Una de mis lecturas veraniegas ha sido el libro de Augusto del Noce, Gramsci o el suicidio de la revolución, una obra que requiere tiempo y tranquilidad. No es un libro fácil, ni por su contenido (los debates Gramsci/Gentile/Croce, por ejemplo, nos pillan algo lejos) ni por el propio texto, reiterativo en ocasiones. Y sin embargo, he encontrado algunas reflexiones que creo que justifican el esfuerzo de hincarle el diente.
Es mérito de Gramsci, claro, pero también de la lectura que hace Del Noce. Encontramos, por ejemplo, la célebre constatación de Augisto del Noce, dejada caer como quien no quiere la cosa, pero cargada de consecuencias: «la secularización del modo de pensar del pueblo italiano, el cual permaneció fiel por principio a la «moral católica», incluso en los tiempos de máximo dominio del anticlericalismo, se cumplió después de treinta años de gobierno conducido por el partido de los católicos».
Pero me ha llamado la atención lo que escribe Gramsci, que confieso que desconocía, en el undécimo cuaderno, cuando trata de la Iglesia católica. Allí señala tres direcciones entre los católicos: quienes se enfrentan al mundo moderno (que llama integristas), quienes apuestan por el «compromiso y el equilibrio» con éste (que Gramsci llama los jesuitas) y quienes son agentes de la modernidad, aunque lo disimulen (que Gramsci llama modernistas).
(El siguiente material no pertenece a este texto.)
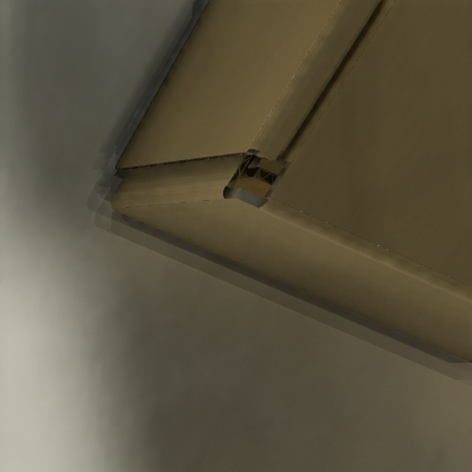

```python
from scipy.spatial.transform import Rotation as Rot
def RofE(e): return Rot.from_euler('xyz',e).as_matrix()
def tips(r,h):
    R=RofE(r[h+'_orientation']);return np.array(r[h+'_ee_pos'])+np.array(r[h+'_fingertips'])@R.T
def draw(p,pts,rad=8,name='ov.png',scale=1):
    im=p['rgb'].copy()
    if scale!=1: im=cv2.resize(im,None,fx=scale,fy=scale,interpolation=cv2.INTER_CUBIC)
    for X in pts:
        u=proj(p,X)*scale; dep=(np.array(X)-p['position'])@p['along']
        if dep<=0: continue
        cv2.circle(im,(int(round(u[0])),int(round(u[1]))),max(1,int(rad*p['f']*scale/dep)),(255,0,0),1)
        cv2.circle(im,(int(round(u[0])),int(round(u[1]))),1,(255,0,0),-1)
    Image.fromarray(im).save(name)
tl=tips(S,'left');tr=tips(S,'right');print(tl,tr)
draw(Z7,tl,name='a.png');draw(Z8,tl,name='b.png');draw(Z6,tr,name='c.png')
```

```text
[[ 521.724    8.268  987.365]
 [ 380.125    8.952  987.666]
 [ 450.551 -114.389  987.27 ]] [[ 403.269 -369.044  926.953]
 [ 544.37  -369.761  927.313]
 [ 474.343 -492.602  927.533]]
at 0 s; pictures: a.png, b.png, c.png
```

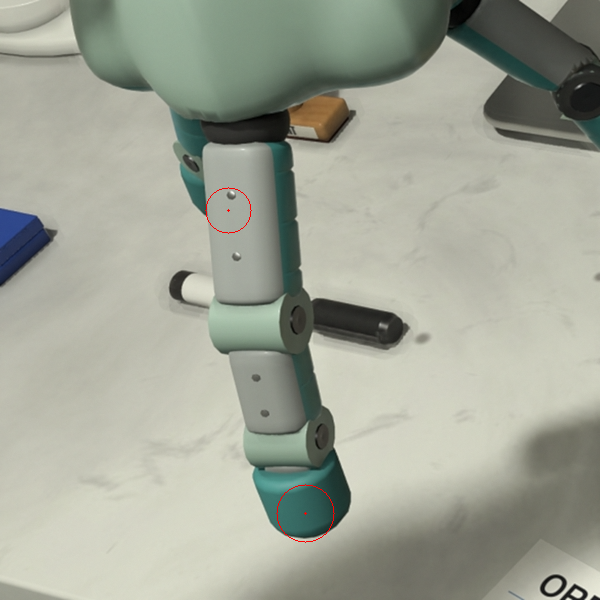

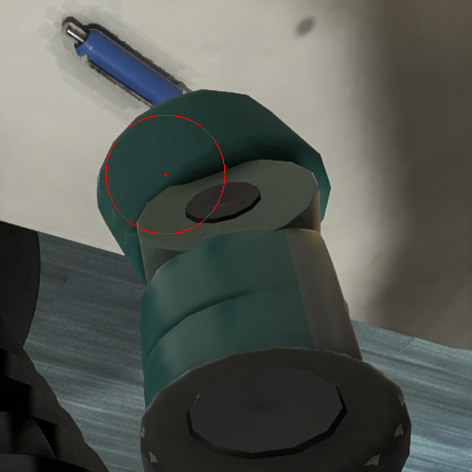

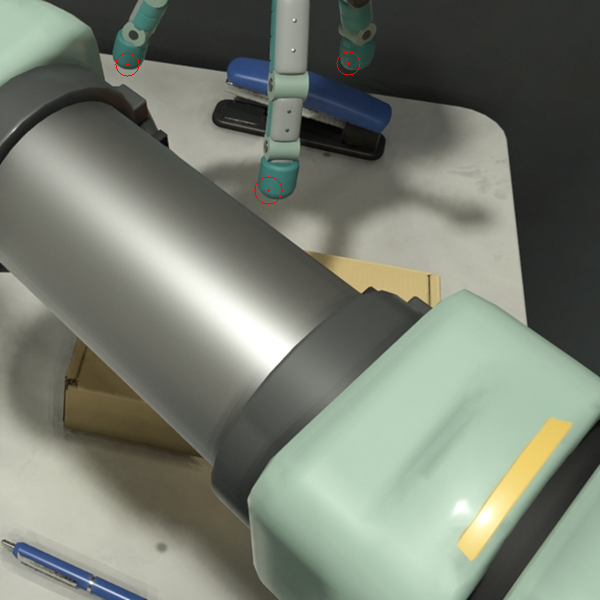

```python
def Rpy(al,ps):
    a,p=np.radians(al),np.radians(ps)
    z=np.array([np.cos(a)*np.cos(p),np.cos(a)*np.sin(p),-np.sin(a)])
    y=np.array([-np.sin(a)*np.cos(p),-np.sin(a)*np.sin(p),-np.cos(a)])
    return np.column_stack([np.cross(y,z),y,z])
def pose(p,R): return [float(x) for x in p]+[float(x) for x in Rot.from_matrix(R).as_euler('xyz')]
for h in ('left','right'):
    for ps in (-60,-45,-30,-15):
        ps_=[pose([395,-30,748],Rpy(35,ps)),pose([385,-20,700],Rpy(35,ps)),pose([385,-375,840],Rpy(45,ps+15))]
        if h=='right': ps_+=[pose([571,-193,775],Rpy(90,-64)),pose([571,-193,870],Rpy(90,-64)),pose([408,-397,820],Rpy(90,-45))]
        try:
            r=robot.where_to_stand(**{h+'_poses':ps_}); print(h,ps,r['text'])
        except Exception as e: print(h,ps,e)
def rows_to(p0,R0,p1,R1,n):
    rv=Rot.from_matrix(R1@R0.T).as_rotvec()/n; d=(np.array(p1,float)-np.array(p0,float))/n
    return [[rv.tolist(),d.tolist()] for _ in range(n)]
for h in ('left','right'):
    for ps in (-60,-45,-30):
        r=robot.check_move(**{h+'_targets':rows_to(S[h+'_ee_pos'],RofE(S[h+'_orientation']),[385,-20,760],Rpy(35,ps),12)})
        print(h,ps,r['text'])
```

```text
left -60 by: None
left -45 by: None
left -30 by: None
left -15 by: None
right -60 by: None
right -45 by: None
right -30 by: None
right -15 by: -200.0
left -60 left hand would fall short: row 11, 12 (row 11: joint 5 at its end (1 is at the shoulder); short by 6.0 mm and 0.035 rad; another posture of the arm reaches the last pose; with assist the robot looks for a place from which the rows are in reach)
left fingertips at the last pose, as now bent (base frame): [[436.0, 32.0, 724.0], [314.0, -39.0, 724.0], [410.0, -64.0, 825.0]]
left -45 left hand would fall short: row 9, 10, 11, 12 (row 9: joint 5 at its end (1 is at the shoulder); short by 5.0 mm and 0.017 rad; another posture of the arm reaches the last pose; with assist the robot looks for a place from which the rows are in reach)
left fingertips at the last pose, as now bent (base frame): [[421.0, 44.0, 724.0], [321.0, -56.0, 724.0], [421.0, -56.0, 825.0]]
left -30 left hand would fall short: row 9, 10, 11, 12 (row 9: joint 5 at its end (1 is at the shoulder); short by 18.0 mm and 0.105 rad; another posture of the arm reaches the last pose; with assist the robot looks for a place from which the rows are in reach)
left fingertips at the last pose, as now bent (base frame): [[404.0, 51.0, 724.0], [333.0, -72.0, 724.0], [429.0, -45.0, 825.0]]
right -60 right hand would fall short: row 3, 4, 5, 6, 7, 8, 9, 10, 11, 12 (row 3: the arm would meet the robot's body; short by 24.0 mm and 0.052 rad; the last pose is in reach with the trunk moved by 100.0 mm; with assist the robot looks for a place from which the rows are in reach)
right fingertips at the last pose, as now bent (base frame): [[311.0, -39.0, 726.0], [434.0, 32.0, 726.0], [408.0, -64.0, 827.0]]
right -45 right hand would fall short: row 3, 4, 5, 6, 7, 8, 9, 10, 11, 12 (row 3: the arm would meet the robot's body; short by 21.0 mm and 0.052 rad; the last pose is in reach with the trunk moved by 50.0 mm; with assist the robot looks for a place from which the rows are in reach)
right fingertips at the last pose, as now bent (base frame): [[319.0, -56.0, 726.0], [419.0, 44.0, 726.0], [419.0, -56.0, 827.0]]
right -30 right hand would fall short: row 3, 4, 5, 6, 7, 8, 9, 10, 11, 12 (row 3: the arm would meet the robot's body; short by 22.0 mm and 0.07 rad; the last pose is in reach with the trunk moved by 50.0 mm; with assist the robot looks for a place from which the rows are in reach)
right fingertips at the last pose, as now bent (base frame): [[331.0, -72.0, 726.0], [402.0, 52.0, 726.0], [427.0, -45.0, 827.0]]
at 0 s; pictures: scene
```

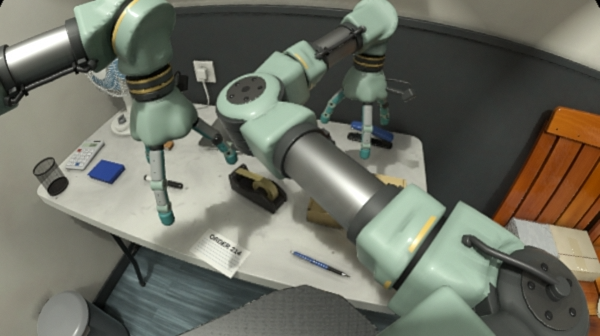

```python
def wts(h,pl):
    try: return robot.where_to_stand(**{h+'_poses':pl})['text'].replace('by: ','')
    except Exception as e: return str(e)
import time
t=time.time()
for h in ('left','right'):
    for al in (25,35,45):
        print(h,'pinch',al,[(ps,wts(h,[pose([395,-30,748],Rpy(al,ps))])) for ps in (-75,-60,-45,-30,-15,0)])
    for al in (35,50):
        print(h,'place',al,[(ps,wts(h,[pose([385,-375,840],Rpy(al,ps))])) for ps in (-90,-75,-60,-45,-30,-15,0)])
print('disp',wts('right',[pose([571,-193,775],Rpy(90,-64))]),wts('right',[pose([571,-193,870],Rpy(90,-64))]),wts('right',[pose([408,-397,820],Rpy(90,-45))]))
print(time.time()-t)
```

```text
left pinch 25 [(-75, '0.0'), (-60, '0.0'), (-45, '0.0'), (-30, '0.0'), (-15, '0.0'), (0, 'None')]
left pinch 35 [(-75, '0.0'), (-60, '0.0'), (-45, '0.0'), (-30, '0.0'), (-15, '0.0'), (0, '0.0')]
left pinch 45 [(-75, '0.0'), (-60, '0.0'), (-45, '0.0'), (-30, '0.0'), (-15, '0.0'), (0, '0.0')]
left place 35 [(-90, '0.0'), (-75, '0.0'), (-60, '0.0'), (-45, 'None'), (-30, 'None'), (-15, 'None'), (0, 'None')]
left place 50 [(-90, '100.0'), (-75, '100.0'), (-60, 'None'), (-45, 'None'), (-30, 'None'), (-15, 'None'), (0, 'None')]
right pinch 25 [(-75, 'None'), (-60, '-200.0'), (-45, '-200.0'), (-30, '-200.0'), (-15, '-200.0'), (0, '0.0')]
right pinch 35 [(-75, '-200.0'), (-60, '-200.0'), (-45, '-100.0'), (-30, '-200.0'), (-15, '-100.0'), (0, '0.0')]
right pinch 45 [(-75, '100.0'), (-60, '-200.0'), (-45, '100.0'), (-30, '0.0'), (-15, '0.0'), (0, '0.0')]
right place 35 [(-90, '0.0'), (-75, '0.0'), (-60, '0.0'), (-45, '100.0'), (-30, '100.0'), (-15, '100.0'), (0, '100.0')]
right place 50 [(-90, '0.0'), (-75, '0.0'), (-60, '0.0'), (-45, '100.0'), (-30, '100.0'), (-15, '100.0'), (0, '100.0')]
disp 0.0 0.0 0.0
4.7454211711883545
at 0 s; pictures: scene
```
Sobre los que califica como jesuitas (una generalización que no refleja la realidad: hay jesuitas jesuíticos, sí, pero también jesuitas integristas y jesuitas modernistas), escribe Gramsci que el punto de llegada sería el mismo que el de los modernistas, solo que «con un ritmo tan lento y metódico que las mutaciones no son percibidas por la masa de los simples, si bien parecen revolucionarias y demagógicas a los integristas». En cuanto a los modernistas, Gramsci afirma que «el modernismo no ha creado órdenes religiosas, sino un partido político, la democracia cristiana».
Del Noce añade este comentario de su puño y letra: «Ciertamente se puede admirar la capacidad de Gramsci para adivinar el futuro. La crisis de la Iglesia –por cierto, no prevista por nadie en los años 30- ocurrió realmente, después de 1960, en la forma que él había descrito. En tiempos turbulentos renació el modernismo, y exactamente en forma de resolución de la religión en política a través de las diferentes teologías «políticas», de la revolución, de la liberación, de la secularización, etc.; y la crisis también hizo reaparecer, involucrándola, la misma línea silenciosamente mediadora y equilibrante de los jesuitas».
Más allá de la terminología empleada, que ya he señalado que es discutible, lo que pone de relieve la reflexión de Gramsci es la crucial cuestión de cómo deben actuar los cristianos en un mundo hostil. Aparece aquí la eterna tentación a la que siempre se enfrenta la Iglesia: pactar con el Mundo, contemporizar con el Mundo, encontrar un encaje en el Mundo… en definitiva, rendirse ante el Mundo (empleo aquí el término en el sentido en que aparece en el Evangelio como uno de los enemigos del alma). Y un ritmo más lento o un camino más tortuoso no arreglan nada cuando esa decisión de fondo ya ha sido tomada.
Vale para los años 30 del siglo pasado, para los años 60 y también para nuestros días.